As the immediate threat of infection starts to fall in coming months, trade unions, students and the unemployed must organise to fight job losses, attacks on working conditions, and austerity, and defeat the ‘virus’ of capitalism.


Vaccine roll-out

Priority for the first batches of Covid-19 vaccines must go to those with greatest need – the elderly, clinically extremely vulnerable and the health and care staff in close contact with them. Pfizer BioNTech’s vaccine has to be stored at -70C. It is difficult to deliver outside hospital or large vaccination centres, but these are difficult or impossible for many of those in need to get to.

Urgent recruitment of vaccinators, drivers, carers and administrators could provide a mobile service to care homes, local centres and homes of the housebound. They would take just a few vaccines at a time on each trip.

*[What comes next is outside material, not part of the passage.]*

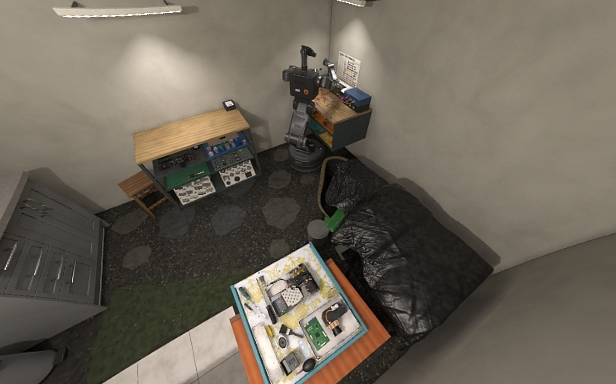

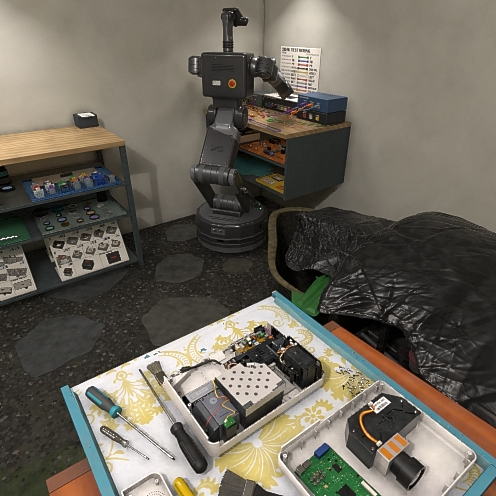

Healthcare workers who have left the NHS because of impossible workloads and low pay, and tens of thousands of workers who have lost their jobs, could be recruited. They should be paid at least £15 an hour, not the £11.20 now offered to those signing up to work in vaccination centres.


Private manufacturers

Manufacturing billions of doses of the vaccines is a mammoth task. Already there are signs of the difficulties involved. On 3 December, the Wall Street Journal claimed Pfizer/BioNTech suddenly scaled back distribution targets for their vaccine this month. They intended to make 100 million doses but now say it will be 50 million.

A Pfizer spokesman said the “scale-up of the raw material supply chain took longer than expected.”

This refers to the tiny oily droplets that transport the active ingredients into the body’s cells. These ‘lipid nanoparticles’ are a highly specialised ingredient, with suppliers previously geared to much smaller output than is now required.

Pfizer/BioNTech buys these from the Canadian company Acuitas, which only recently appeared to have just 40 employees and an annual revenue of $6.3 million.

In 2017, Acuitas was in a legal battle with another company, Arbutus, over intellectual property rights. Arbutus has also been in dispute with Moderna this year (see ‘Covid, vaccines, big pharma and the need for socialism’ at socialistparty.org.uk). A 2017 investor report wrote that Arbutus had “made a strategic decision to move fully into Hepatitis B vaccine … the move was predominantly because their financial backers wanted them to be focused in one area.”

The German company CureVac’s vaccine is also supplied by Acuitas. It is now undergoing advanced phase two trials and could come on stream in the next few months.

Democratic socialist planning is urgently needed, with scientists, technologists and workers’ organisations co-operating together instead of decisions taken by and in the interests of “financial backers”. That means bringing all the big pharmaceutical corporations into public ownership, only compensating shareholders in genuine need.